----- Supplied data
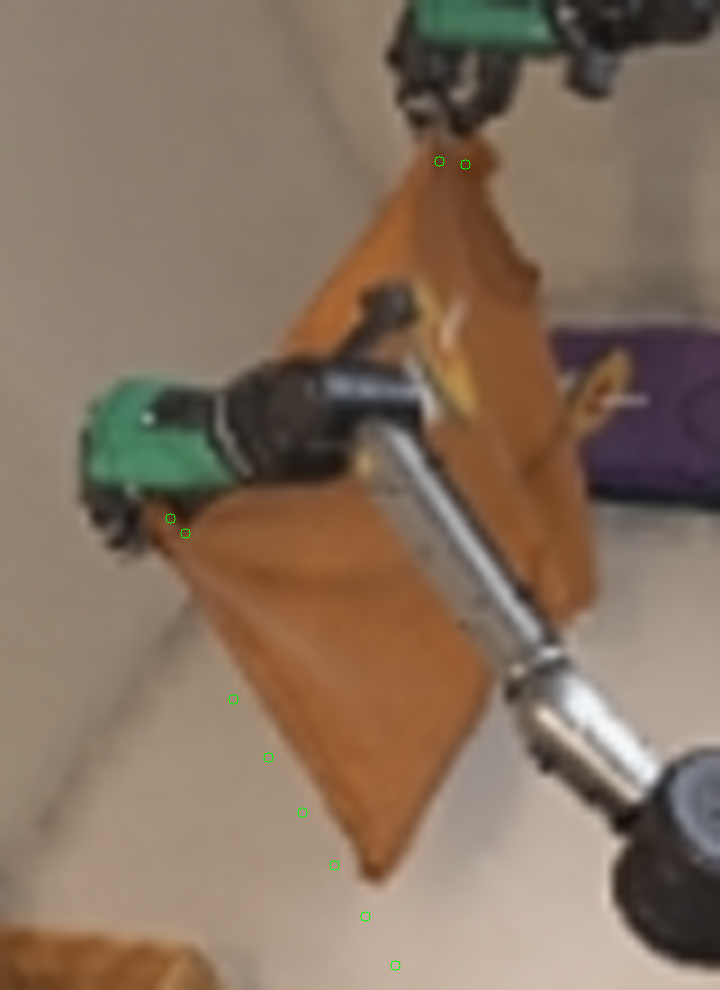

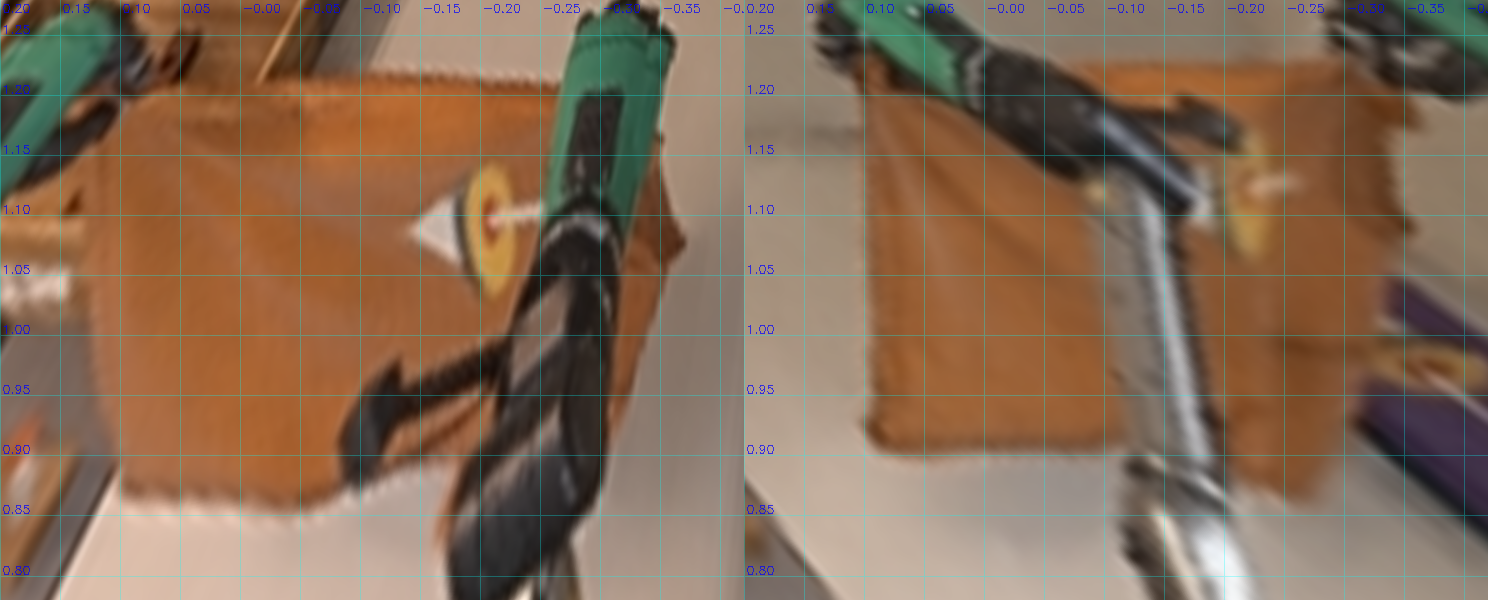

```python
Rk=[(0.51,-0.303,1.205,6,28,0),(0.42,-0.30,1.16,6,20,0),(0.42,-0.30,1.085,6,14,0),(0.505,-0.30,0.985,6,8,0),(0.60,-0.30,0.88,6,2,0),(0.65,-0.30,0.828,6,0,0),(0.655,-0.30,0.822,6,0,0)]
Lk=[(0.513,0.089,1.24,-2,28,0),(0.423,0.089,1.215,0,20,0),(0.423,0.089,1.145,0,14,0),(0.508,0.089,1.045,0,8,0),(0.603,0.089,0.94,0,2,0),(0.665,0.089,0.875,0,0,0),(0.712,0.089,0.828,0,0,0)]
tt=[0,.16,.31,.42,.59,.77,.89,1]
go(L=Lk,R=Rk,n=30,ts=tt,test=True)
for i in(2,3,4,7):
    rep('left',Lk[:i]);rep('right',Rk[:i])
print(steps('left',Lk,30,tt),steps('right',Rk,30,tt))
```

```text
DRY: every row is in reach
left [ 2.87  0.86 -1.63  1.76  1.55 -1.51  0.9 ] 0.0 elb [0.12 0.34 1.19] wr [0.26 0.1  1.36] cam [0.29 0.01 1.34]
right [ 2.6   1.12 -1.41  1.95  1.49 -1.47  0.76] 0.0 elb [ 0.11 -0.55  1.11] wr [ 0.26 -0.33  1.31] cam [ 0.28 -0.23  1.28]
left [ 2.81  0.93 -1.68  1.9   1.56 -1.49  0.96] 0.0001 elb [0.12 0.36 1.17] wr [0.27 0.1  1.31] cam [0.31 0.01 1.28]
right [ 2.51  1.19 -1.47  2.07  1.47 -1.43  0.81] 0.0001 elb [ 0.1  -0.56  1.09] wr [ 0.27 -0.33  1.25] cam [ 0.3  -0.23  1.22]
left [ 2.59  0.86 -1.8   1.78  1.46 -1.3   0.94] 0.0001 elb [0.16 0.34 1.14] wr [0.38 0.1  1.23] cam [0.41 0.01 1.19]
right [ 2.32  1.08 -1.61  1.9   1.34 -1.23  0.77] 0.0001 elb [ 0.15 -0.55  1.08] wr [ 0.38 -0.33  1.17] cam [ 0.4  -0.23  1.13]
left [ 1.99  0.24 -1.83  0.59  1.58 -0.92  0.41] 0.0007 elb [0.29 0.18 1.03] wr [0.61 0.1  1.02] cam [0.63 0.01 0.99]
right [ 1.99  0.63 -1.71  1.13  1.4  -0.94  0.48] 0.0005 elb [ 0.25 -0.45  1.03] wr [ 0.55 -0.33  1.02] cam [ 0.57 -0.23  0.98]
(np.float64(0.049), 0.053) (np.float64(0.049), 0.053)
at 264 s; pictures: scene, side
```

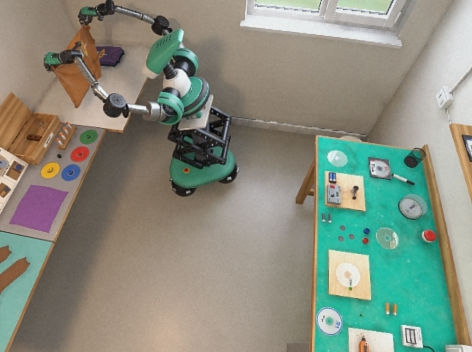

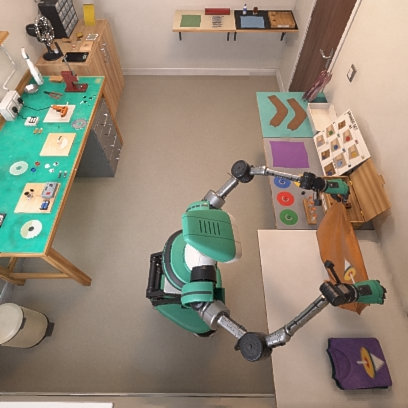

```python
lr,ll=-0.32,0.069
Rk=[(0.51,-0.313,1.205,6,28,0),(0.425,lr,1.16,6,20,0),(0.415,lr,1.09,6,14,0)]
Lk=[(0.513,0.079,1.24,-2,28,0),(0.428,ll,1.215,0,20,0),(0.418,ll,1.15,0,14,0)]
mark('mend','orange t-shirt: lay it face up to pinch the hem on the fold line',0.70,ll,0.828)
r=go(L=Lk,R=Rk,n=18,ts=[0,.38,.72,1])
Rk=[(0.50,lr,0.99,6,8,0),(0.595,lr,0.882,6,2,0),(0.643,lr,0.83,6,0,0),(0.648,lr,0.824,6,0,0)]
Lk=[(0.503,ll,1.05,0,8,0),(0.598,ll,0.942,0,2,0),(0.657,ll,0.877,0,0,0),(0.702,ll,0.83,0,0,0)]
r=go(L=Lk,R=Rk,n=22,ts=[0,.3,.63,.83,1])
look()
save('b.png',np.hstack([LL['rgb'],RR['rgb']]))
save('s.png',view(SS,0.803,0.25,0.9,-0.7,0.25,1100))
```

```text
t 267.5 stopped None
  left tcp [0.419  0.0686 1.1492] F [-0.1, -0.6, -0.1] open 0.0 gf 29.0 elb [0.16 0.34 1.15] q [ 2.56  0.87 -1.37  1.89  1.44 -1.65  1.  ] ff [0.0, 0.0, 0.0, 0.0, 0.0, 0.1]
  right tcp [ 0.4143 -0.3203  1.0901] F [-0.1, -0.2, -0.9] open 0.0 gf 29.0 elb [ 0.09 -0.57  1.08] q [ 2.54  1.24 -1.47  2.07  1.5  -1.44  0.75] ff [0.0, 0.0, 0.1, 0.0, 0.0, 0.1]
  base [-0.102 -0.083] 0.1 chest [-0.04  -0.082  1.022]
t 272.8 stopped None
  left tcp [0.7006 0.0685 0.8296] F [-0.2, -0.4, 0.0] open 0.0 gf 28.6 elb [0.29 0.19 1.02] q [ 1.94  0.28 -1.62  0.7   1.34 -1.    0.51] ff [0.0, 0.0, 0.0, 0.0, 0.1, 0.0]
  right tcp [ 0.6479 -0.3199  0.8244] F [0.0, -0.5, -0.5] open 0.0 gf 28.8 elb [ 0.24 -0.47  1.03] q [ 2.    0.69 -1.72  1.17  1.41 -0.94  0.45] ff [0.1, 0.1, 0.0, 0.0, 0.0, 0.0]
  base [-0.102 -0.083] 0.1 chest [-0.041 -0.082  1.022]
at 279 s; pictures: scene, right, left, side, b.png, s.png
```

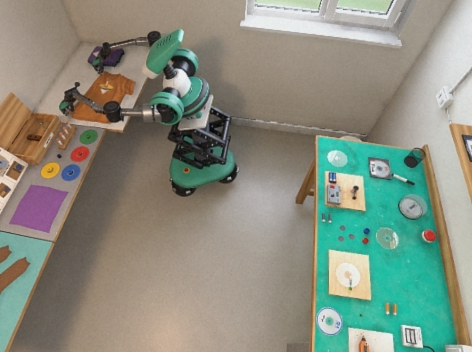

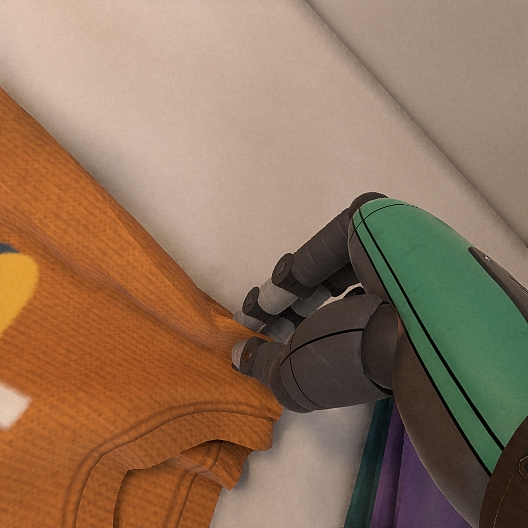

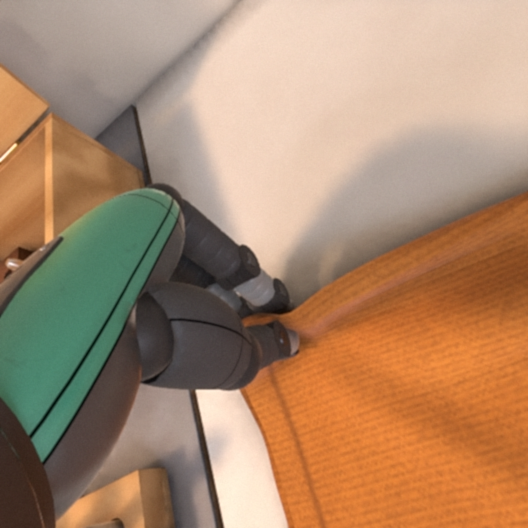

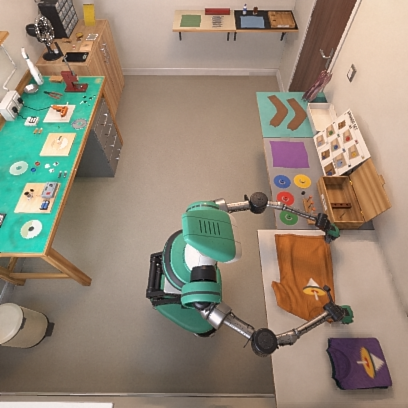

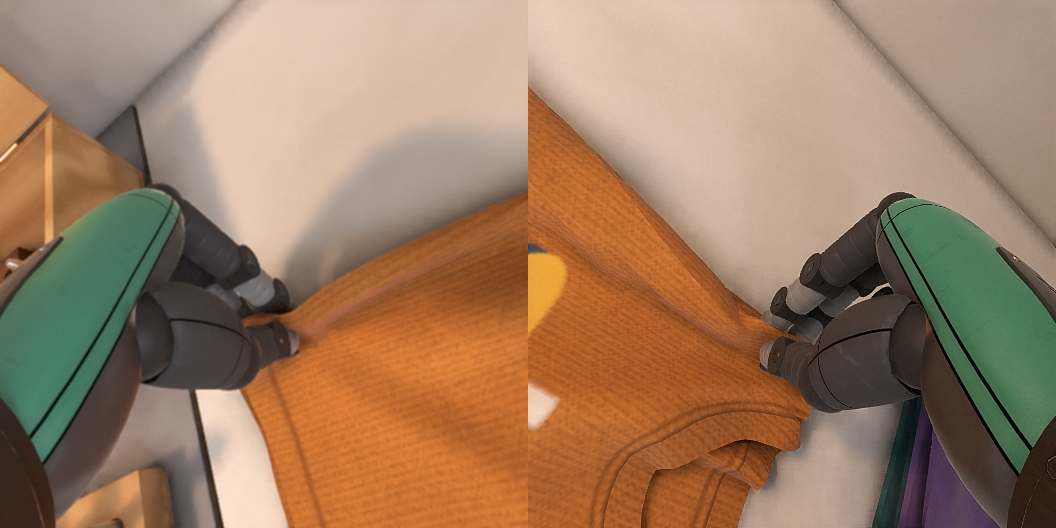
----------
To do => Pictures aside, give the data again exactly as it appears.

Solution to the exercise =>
```python
Rk=[(0.51,-0.303,1.205,6,28,0),(0.42,-0.30,1.16,6,20,0),(0.42,-0.30,1.085,6,14,0),(0.505,-0.30,0.985,6,8,0),(0.60,-0.30,0.88,6,2,0),(0.65,-0.30,0.828,6,0,0),(0.655,-0.30,0.822,6,0,0)]
Lk=[(0.513,0.089,1.24,-2,28,0),(0.423,0.089,1.215,0,20,0),(0.423,0.089,1.145,0,14,0),(0.508,0.089,1.045,0,8,0),(0.603,0.089,0.94,0,2,0),(0.665,0.089,0.875,0,0,0),(0.712,0.089,0.828,0,0,0)]
tt=[0,.16,.31,.42,.59,.77,.89,1]
go(L=Lk,R=Rk,n=30,ts=tt,test=True)
for i in(2,3,4,7):
    rep('left',Lk[:i]);rep('right',Rk[:i])
print(steps('left',Lk,30,tt),steps('right',Rk,30,tt))
```

```text
DRY: every row is in reach
left [ 2.87  0.86 -1.63  1.76  1.55 -1.51  0.9 ] 0.0 elb [0.12 0.34 1.19] wr [0.26 0.1  1.36] cam [0.29 0.01 1.34]
right [ 2.6   1.12 -1.41  1.95  1.49 -1.47  0.76] 0.0 elb [ 0.11 -0.55  1.11] wr [ 0.26 -0.33  1.31] cam [ 0.28 -0.23  1.28]
left [ 2.81  0.93 -1.68  1.9   1.56 -1.49  0.96] 0.0001 elb [0.12 0.36 1.17] wr [0.27 0.1  1.31] cam [0.31 0.01 1.28]
right [ 2.51  1.19 -1.47  2.07  1.47 -1.43  0.81] 0.0001 elb [ 0.1  -0.56  1.09] wr [ 0.27 -0.33  1.25] cam [ 0.3  -0.23  1.22]
left [ 2.59  0.86 -1.8   1.78  1.46 -1.3   0.94] 0.0001 elb [0.16 0.34 1.14] wr [0.38 0.1  1.23] cam [0.41 0.01 1.19]
right [ 2.32  1.08 -1.61  1.9   1.34 -1.23  0.77] 0.0001 elb [ 0.15 -0.55  1.08] wr [ 0.38 -0.33  1.17] cam [ 0.4  -0.23  1.13]
left [ 1.99  0.24 -1.83  0.59  1.58 -0.92  0.41] 0.0007 elb [0.29 0.18 1.03] wr [0.61 0.1  1.02] cam [0.63 0.01 0.99]
right [ 1.99  0.63 -1.71  1.13  1.4  -0.94  0.48] 0.0005 elb [ 0.25 -0.45  1.03] wr [ 0.55 -0.33  1.02] cam [ 0.57 -0.23  0.98]
(np.float64(0.049), 0.053) (np.float64(0.049), 0.053)
at 264 s; pictures: scene, side
```



```python
lr,ll=-0.32,0.069
Rk=[(0.51,-0.313,1.205,6,28,0),(0.425,lr,1.16,6,20,0),(0.415,lr,1.09,6,14,0)]
Lk=[(0.513,0.079,1.24,-2,28,0),(0.428,ll,1.215,0,20,0),(0.418,ll,1.15,0,14,0)]
mark('mend','orange t-shirt: lay it face up to pinch the hem on the fold line',0.70,ll,0.828)
r=go(L=Lk,R=Rk,n=18,ts=[0,.38,.72,1])
Rk=[(0.50,lr,0.99,6,8,0),(0.595,lr,0.882,6,2,0),(0.643,lr,0.83,6,0,0),(0.648,lr,0.824,6,0,0)]
Lk=[(0.503,ll,1.05,0,8,0),(0.598,ll,0.942,0,2,0),(0.657,ll,0.877,0,0,0),(0.702,ll,0.83,0,0,0)]
r=go(L=Lk,R=Rk,n=22,ts=[0,.3,.63,.83,1])
look()
save('b.png',np.hstack([LL['rgb'],RR['rgb']]))
save('s.png',view(SS,0.803,0.25,0.9,-0.7,0.25,1100))
```

```text
t 267.5 stopped None
  left tcp [0.419  0.0686 1.1492] F [-0.1, -0.6, -0.1] open 0.0 gf 29.0 elb [0.16 0.34 1.15] q [ 2.56  0.87 -1.37  1.89  1.44 -1.65  1.  ] ff [0.0, 0.0, 0.0, 0.0, 0.0, 0.1]
  right tcp [ 0.4143 -0.3203  1.0901] F [-0.1, -0.2, -0.9] open 0.0 gf 29.0 elb [ 0.09 -0.57  1.08] q [ 2.54  1.24 -1.47  2.07  1.5  -1.44  0.75] ff [0.0, 0.0, 0.1, 0.0, 0.0, 0.1]
  base [-0.102 -0.083] 0.1 chest [-0.04  -0.082  1.022]
t 272.8 stopped None
  left tcp [0.7006 0.0685 0.8296] F [-0.2, -0.4, 0.0] open 0.0 gf 28.6 elb [0.29 0.19 1.02] q [ 1.94  0.28 -1.62  0.7   1.34 -1.    0.51] ff [0.0, 0.0, 0.0, 0.0, 0.1, 0.0]
  right tcp [ 0.6479 -0.3199  0.8244] F [0.0, -0.5, -0.5] open 0.0 gf 28.8 elb [ 0.24 -0.47  1.03] q [ 2.    0.69 -1.72  1.17  1.41 -0.94  0.45] ff [0.1, 0.1, 0.0, 0.0, 0.0, 0.0]
  base [-0.102 -0.083] 0.1 chest [-0.041 -0.082  1.022]
at 279 s; pictures: scene, right, left, side, b.png, s.png
```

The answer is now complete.